[Das Glasperlenspiel]. Novela de Hermann Hesse (1877-1962), en dos volúmenes, publicada en 1942. Se trata ciertamente de una obra enigmática. El título alude a un juego puramente intelectual, presentido ya por Pitágoras, por los antiguos chinos, más tarde por los humanistas, por el Renacimiento y por los filósofos románticos. Todos soñaron, dice Hermann Hesse, «en encerrar el universo espiritual en círculos concéntricos y unir la belleza viviente del arte a la magia de las fórmulas de las ciencias exactas». El nombre del juego se debe a que su inventor, Bastien Perrot, teórico de la música, utilizaba perlas de vidrio en lugar de signos gráficos. Pero después de mucho tiempo las perlas no sirvieron para nada. En breve, los «jugadores» buscaron un lenguaje secreto, pero universal, que expresara por medio de un álgebra simbólica la quintaesencia de las ciencias y las artes. A semejanza de los sueños mágicos de Novalis, Hesse imagina un pequeño Estado, completamente espiritual, al que él llama Castalia (=País de la Castidad).

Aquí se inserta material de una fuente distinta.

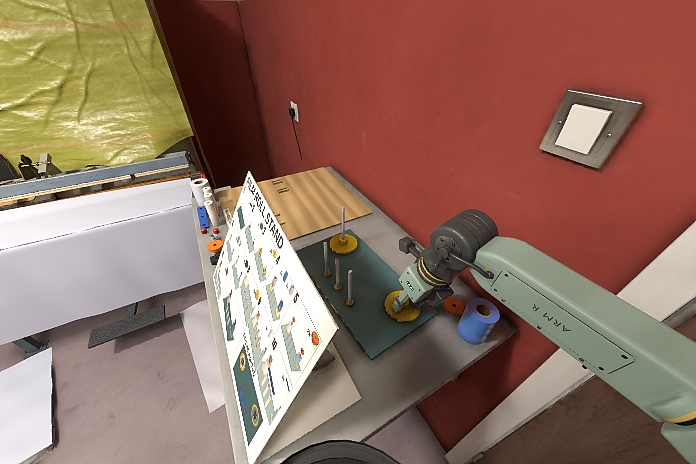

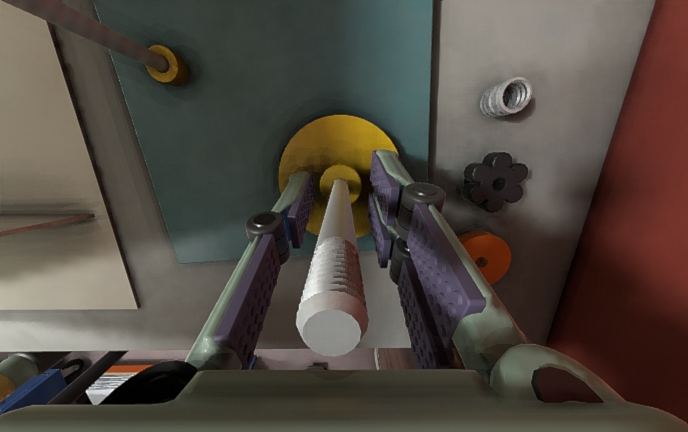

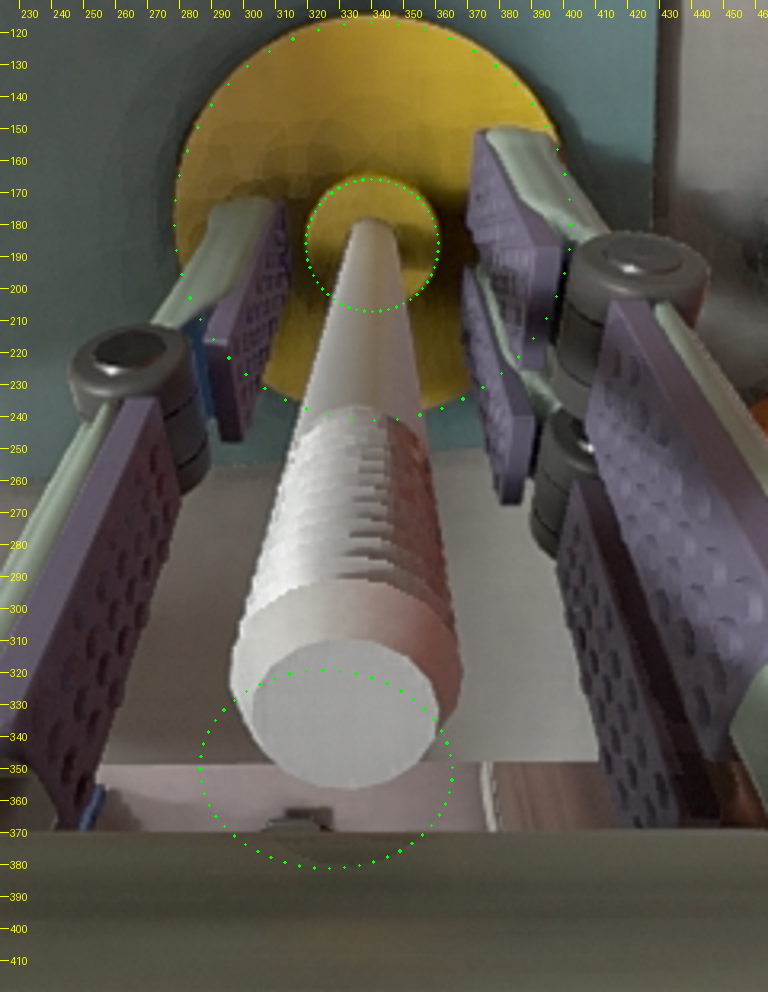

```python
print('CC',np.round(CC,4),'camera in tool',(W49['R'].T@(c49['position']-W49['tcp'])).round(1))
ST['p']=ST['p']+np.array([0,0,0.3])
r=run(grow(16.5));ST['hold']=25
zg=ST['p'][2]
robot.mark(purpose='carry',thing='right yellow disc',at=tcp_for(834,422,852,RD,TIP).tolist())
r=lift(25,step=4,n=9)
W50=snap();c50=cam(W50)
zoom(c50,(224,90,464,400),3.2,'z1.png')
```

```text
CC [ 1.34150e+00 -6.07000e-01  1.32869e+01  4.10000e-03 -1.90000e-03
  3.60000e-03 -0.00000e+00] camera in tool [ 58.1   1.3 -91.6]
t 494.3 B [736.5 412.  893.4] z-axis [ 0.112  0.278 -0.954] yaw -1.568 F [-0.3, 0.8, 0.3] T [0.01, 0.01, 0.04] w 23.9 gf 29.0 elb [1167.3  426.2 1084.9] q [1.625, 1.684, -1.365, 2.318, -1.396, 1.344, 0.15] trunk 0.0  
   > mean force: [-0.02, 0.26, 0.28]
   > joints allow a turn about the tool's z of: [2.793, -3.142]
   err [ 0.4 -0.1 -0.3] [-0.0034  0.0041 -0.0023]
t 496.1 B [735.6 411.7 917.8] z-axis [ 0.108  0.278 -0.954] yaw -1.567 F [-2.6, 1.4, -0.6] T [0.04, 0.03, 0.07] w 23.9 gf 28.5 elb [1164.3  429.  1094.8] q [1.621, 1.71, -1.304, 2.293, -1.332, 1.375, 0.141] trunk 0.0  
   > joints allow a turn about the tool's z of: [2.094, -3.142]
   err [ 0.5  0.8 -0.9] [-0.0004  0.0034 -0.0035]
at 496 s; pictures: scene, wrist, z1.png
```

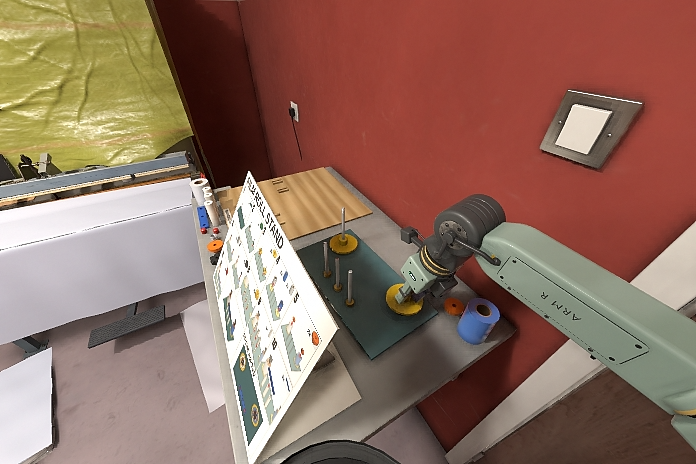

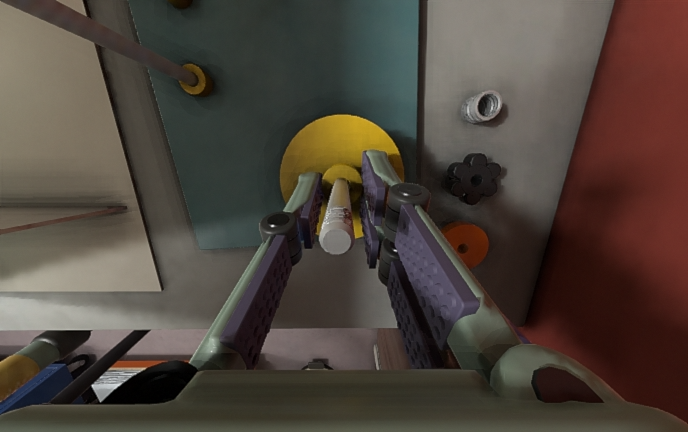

Una «élite» de jóvenes se dedica a la música, a la astronomía, a las matemáticas, y renuncia al matrimonio y a toda labor remunerada; los extranjeros pueden permanecer allí algún tiempo y regresar rápidamente al mundo. La acción ocurre en el año 2200. El héroe, Joseph Knecht, tiene asimismo un nombre simbólico (Knecht=Servidor), y su fingida autobiografía es la que Hesse habría escrito de una existencia anterior de sí mismo. Knecht enseña a los Benedictinos el juego de abalorios, es decir, la orden laica que él representa debe entablar relaciones con la religiosa que dirige el P. Jacob, un historiador. Por él, Knecht conoce el valor de la ciencia histórica. Es escogido para desempeñar el importante cargo de «magister ludi», maestro del juego.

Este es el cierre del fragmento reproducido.